The humiliation of the Emperor at Canossa was the most brilliant victory that the papacy ever won over the temporal power; but it was merely an incident in a long struggle, Henry’s German enemies were displeased that the Pope had removed the excommunication, and persisted in electing a new king. Civil war followed; and as Henry continued to grant lay investiture, the Pope renewed his excommunication.

A strong party now rallied to Henry’s support, and he caused an assembly of German and Italian bishops to declare Gregory deposed and set up an anti-pope. In 1081 Henry mastered his German enemies sufficiently to come to Italy with an army. After three years’ campaigning all of Rome, except the strong fortress of St. Angelo, was in his hands.

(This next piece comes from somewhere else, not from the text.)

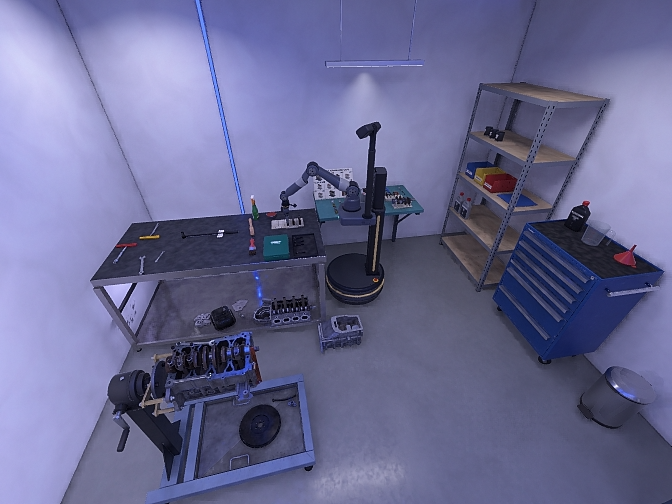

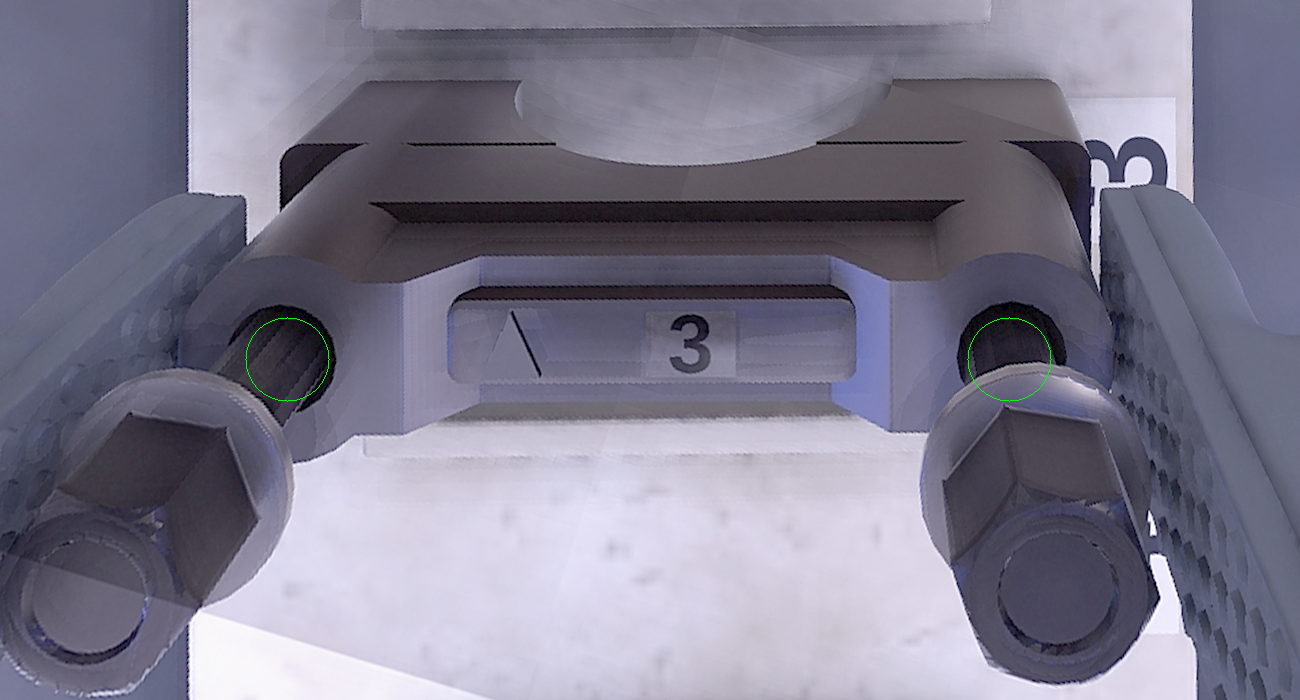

The dauntless Gregory meanwhile had sent for aid to the Normans of southern Italy. Upon their approach, Henry hastily quitted Rome, which was taken and sacked by Gregory and the Normans. When they retired, the Pope, who dared not remain behind, accompanied them. In May 1085, Gregory VII died at Salerno in southern Italy. In his last hours he said, “I have loved justice, and hated iniquity; therefore I die in exile.” He had done much to clear the Church of the scandals which clung to it, and he had raised the papal power to a higher pitch than ever before. But he had embroiled the papacy not only with the empire, but also with most of the kings of Europe. Had his ideas triumphed, Europe would have been left practically under the sovereignty of the papacy, distant and disassociated from royal families or national feeling—a single monarchical rule supported by all the terrors of religious authority.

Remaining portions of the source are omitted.